Article VI: Meetings and Voting

  1. WHFI convenes both voting and non-voting informational meetings.

  2. The regular biennial business meeting occurs in conjunction with the Women and the Silent Screen Conference. This is the primary voting meeting for the WFHI membership.

  3. In addition, WFHI convenes non-voting informational meetings at conferences, congresses, symposia, and other public fora of interest to its membership.

  4. The Steering Committee may call a special voting meeting at any time and place it decides a sufficiently large and representative proportion of the membership can convene. In this case, the Steering Committee shall provide the general membership no fewer than two (2) months advance.

  5. 20 members in full in addition to Steering Committee members present shall constitute a quorum in voting meetings.

  6. In such instances when a special voting meeting is impracticable, voting by email may be utilized.
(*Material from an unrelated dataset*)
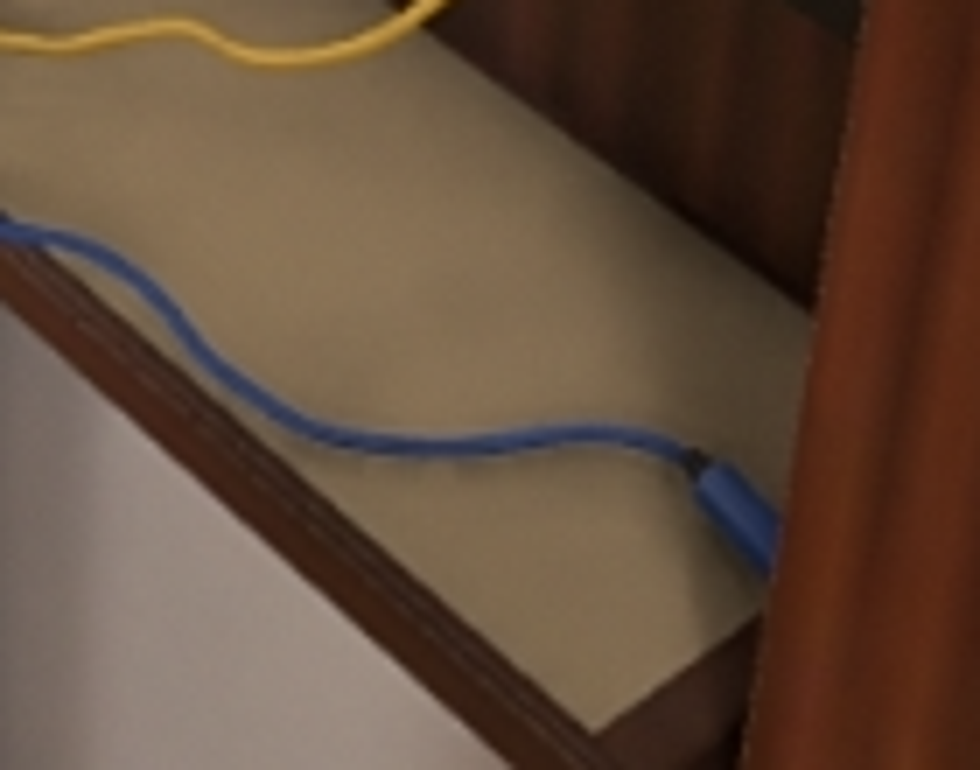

Quorums for voting conducted online will be the same as in meetings held in locations described above. Elections and other voting will be announced no less than two months prior to a vote. (Ratified June 2017)

Article VII. Amendments

  1. Recommendations for amendments to these by-laws may be submitted by any member at any time to the Steering Committee Chair, who may or may not submit the matter at any time to the whole Committee for consideration. Recommendations for amendments may also be submitted by petition of 20 members or more to the Steering Committee as a whole. In order to be considered at the next regular biennial business meeting, such petitions must be submitted to an officer no fewer than five months prior to that meeting, whereupon such petitions shall be forwarded immediately to all members of the Steering Committee for consideration as a ballot issue.

  2. The Steering Committee shall forward all proposed amendments, along with its recommendation regarding such amendments, to the membership no later than four months prior to the next scheduled voting meeting. Normally, this would coincide with notification of nominations of Officers and at-large Steering Committee members. The Steering Committee may, however, convene a special voting meeting for the purpose of amending the by-laws in accordance with Article VI.

  3. Amendments must be ratified by a two-thirds vote of members attending.